The woman had kind eyes, and when she would follow their mother's arm, she'd smile fondly at them and shake her head in acquiescence. Never quite sure of what that meant, she still felt a warmth towards this older woman, so she would smile back and shyly wave. But eventually the warmth slipped away to a coldness brought on by her mother's acidic tongue and condescending tone. She felt like shaking her mother, trying to make her see that there was nothing but kindness in the old woman. She wanted to convince her, by any means necessary. She hated seeing that light dim from eyes so similar to her own. As her mother drug her forcefully by the wrist from the dim room, she turned back, one last time, looking for that ray of warmth. But it was gone. And she hated her mother for it. It had been the first and last time she had seen her grandmother.

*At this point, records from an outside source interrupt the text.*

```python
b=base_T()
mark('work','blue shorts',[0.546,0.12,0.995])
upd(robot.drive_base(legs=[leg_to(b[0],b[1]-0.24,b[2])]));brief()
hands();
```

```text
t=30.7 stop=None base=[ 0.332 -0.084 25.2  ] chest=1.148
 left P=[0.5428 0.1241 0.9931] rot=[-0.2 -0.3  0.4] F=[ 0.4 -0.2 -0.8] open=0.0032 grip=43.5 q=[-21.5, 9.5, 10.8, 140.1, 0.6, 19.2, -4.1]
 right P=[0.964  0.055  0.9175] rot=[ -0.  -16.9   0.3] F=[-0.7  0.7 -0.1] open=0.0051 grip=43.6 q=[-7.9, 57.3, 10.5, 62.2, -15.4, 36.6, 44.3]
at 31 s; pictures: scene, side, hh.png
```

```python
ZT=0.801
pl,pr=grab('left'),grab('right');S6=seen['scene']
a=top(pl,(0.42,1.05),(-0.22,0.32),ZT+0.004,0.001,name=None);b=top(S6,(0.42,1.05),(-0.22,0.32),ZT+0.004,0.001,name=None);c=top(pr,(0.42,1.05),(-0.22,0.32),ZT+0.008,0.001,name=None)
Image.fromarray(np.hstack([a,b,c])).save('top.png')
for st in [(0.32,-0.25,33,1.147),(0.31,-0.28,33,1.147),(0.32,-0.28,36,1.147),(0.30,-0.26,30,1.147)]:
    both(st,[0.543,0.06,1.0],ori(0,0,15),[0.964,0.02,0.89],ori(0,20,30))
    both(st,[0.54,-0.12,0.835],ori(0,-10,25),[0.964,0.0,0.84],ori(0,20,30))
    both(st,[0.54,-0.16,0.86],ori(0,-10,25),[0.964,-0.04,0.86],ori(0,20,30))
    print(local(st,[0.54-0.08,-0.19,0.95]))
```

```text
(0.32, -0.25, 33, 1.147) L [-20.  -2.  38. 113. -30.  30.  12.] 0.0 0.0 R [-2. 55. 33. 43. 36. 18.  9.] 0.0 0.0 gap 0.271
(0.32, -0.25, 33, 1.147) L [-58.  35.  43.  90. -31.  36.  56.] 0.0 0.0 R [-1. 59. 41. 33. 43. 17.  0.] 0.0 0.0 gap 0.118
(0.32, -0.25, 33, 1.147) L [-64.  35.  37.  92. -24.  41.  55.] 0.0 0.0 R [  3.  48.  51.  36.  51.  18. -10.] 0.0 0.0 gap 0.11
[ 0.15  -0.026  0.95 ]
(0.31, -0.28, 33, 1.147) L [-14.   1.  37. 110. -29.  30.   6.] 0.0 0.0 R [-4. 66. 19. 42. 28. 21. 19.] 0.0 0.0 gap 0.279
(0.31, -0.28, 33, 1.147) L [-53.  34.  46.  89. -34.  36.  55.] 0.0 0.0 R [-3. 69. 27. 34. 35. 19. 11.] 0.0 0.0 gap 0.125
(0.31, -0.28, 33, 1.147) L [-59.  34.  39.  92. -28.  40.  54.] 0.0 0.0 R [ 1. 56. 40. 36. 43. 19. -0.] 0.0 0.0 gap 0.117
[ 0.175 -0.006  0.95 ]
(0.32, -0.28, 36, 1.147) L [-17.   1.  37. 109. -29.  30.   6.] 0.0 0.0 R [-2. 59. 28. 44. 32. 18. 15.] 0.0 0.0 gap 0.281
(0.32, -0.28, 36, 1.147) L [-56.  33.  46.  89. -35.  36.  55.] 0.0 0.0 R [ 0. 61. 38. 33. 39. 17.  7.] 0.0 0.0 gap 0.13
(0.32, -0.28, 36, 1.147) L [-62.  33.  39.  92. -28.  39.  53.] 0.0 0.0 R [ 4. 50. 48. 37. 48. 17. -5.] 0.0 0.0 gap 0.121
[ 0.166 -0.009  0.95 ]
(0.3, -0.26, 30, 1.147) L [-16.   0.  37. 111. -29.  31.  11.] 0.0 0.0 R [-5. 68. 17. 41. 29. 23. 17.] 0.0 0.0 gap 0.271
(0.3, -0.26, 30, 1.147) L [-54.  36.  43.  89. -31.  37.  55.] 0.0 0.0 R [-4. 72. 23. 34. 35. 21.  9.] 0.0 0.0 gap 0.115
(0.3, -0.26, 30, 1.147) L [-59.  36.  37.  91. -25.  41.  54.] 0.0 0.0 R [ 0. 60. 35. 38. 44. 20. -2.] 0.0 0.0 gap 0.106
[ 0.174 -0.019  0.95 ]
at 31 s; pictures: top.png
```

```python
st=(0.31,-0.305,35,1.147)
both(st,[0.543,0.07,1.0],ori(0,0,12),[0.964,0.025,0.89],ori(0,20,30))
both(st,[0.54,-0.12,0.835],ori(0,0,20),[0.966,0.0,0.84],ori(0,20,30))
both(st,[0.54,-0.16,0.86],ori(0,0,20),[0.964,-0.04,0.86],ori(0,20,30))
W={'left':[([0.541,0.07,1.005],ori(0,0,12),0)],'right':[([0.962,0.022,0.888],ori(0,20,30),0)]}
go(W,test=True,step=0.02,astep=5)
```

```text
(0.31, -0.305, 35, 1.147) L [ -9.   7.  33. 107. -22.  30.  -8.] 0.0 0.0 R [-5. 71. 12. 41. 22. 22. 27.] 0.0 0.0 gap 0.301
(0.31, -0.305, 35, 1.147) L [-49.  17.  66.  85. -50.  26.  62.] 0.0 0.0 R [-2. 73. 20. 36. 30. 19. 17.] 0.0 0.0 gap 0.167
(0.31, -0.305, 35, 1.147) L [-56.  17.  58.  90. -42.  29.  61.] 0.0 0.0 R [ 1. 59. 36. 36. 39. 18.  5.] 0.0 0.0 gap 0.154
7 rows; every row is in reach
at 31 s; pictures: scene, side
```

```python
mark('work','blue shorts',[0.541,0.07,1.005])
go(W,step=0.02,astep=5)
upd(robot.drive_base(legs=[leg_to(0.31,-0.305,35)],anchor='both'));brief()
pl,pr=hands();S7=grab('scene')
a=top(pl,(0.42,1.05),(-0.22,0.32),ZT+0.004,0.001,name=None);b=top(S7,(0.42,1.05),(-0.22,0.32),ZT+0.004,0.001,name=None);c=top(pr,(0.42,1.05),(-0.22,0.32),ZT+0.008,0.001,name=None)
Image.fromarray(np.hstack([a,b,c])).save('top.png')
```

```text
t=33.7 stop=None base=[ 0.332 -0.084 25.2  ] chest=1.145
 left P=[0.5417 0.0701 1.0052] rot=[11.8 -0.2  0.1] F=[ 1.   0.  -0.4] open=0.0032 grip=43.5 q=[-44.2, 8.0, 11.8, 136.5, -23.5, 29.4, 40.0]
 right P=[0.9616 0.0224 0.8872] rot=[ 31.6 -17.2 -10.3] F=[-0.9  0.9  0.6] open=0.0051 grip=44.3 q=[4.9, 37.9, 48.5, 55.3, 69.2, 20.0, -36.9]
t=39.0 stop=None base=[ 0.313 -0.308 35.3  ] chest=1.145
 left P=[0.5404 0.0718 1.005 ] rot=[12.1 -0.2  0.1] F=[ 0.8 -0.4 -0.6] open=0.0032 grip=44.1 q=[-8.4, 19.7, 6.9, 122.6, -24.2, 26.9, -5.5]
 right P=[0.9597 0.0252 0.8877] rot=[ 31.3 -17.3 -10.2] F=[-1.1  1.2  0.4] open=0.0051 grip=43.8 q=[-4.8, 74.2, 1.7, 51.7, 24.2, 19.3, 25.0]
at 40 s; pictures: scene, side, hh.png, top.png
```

The memory slammed into her consciousness as she had turned around, taking one last look at Bianca. Her stomach sank, realizing that she was looking for that same light, looking for hope. But Bianca's eyes were just as sad as the old woman, casting downward with salt stained cheeks rosed from the winter's cold. There was nothing to be found in that picture but loss. A ghosted 'I love you' and she was gone, around the hedges, her own eyes overflowing, the tears blurring her vision.

She sat, once again, on that hated piece of machinery, flying over the Atlantic. Back to an empty home, an empty life, an empty heart. A open card sat on the dingy plastic tray in front of her, beside it, a purple velvet box, mocking her with it's false promises of a future. Her hand reached up, tracing a fingertip over the box, a sigh being pulled from downward turned lips. She glanced at the card once more before deciding she needed to write something, anything. Fingers gripped her pen, the letters forming through no conscious effort on her part. Once signed, she quickly scanned the ink, hoping to be satisfied with the small token of her love. 'I'll be far away, but my heart will be with you. All my love, Maggie'

As she stood in the airport post office, her hand once again found the small ring box, tucked firmly in her jacket pocket. For just a moment she contemplated sending it along with her card. But the decision was made far too quickly for her own piece of mind. Bianca could barely look at her the entire time she had been in Pine Valley. It was why she was still in possession of the box. Her big plans for a future together, a life as a family, had been obliterated the moment she had locked eyes with Bianca. Sending her hopes and dreams along with a cardboard piece of Hallmark schmaltz was not going to make anything better.

So she stamped the card, dropped it in the international bin and headed outside to hail a cab, lost in a daydream of a future that she was unsure would ever come.